Добавлю еще, что безмерно рад, что мои опасения насчет книги оказались напрасными. Замечательный писатель Юрий Рытхэу убеждениям своим не изменил, и как был писателем советским, в лучшем смысле этого слова, так им и остался. Весь этот натурализм касательно секса и естественных отправлений, а также критика коллективизации - это всё шелуха, по сути - обязательно-принудительная дань эпохе, когда все писатели бросились наперегонки вставлять это в свои книги, ибо иначе не было шансов быть изданным. Впрочем даже здесь он не перегибает палку, в отличие от многих своих коллег по цеху. Скажу даже больше. Вообще меня при чтении не покидала одна крамольная мысль, а именно, а не показывает ли Рытхэу этой своей книгой им всем кукиш. Уж больно происходящие в романе события напоминают не конец сороковых годов, а "лихие девяностые". Это не эскимос-НКВДшник убивает богатого оленевода, когда тот решится на сопротивление, а братки, пришедшие по беспределу отжимать предприятие, расправляются с его непокорным красным директором. Это не бездари и пьяницы оказались на руководящих колхозных постах, а Эффективные менеджеры(тм) постсоветской эпохи, возглавляемые запойным пьяницей и бездарем, оставили после себя выжженную землю, "чтоб ничего нельзя было восстановить"(с). И наконец, пытается сбежать в Америку не Анна Одинцова, а сам Юрий Рытхэу, в одночасье оказавшийся никому не нужным в своей стране. И как раз в этом и заключается его подлинная трагедия.

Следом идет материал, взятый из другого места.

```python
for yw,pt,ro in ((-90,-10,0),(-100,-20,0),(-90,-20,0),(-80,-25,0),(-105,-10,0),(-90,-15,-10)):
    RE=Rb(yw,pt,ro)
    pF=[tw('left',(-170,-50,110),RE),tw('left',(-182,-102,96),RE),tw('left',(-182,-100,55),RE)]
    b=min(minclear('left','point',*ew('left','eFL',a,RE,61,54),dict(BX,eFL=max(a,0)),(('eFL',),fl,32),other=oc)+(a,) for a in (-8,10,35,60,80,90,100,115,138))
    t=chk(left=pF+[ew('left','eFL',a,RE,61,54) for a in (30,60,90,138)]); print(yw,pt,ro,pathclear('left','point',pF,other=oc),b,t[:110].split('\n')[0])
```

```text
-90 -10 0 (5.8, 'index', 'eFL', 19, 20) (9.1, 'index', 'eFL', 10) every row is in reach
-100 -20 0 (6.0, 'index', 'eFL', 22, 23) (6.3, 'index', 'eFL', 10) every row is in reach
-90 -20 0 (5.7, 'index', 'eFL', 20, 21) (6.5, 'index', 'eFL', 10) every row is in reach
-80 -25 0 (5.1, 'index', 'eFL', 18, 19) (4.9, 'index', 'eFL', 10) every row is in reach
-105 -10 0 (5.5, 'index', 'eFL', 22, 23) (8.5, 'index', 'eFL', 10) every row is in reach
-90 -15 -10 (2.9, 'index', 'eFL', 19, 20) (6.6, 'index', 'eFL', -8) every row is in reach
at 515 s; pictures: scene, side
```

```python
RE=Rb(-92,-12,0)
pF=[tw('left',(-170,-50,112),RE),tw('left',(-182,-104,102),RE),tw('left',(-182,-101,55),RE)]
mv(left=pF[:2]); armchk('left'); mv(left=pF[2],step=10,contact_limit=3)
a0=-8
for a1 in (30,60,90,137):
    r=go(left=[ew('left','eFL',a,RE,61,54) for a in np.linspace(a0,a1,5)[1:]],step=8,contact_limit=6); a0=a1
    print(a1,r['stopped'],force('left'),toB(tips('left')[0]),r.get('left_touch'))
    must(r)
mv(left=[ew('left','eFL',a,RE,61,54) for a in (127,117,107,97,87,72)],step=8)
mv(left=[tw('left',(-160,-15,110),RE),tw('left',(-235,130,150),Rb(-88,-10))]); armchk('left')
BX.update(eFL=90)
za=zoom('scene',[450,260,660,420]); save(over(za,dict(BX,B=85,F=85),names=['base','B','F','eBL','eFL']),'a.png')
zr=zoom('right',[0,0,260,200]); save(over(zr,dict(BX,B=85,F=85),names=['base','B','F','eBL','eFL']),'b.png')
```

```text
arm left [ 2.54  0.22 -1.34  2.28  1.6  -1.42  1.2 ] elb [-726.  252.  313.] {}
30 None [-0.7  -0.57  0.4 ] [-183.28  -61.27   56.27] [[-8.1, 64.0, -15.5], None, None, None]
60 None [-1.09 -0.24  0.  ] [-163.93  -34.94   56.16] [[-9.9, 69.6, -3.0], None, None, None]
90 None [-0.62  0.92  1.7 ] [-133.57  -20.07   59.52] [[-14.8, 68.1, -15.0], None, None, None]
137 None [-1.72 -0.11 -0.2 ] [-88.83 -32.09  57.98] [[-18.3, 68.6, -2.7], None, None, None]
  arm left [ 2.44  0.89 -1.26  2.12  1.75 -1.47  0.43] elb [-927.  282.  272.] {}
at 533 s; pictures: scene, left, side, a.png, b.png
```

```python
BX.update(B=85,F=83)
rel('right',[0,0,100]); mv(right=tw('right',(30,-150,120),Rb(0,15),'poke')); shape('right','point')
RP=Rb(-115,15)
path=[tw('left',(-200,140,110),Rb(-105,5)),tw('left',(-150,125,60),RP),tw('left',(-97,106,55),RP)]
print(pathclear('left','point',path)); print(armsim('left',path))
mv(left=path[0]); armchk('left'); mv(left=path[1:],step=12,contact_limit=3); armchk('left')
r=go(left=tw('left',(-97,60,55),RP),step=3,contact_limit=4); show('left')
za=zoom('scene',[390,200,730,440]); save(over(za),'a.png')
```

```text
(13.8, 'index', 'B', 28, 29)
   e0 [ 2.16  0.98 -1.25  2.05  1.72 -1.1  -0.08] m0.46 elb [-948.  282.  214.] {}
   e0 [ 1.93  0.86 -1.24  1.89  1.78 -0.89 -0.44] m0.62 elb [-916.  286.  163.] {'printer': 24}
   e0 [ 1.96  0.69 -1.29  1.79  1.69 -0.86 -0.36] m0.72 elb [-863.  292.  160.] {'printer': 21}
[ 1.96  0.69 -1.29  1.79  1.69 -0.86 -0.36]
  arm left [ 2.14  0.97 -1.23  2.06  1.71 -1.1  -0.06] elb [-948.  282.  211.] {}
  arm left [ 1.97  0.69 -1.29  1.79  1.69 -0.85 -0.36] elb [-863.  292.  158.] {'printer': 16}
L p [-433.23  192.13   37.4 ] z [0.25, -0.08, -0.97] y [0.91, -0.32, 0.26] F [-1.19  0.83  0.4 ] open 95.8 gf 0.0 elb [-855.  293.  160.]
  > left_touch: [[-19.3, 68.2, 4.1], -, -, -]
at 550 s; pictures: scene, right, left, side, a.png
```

Оценку книге снизил за чисто литературные огрехи. Книга не только несколько уступает в художественном плане ранним произведениям Рытхэу, но и имеет шероховатости, которые в былые времена поправляли редакторы. В принципе, если убрать повторы, нестыковки и неоправданные длинноты в описаниях, то из книги можно было бы сделать конфетку. Понятно, что после смерти писателя этим никто уже заниматься не будет.
На этом долгострой завершаю. Рецензия получилась ему под стать, чай десять лет в нее вместились.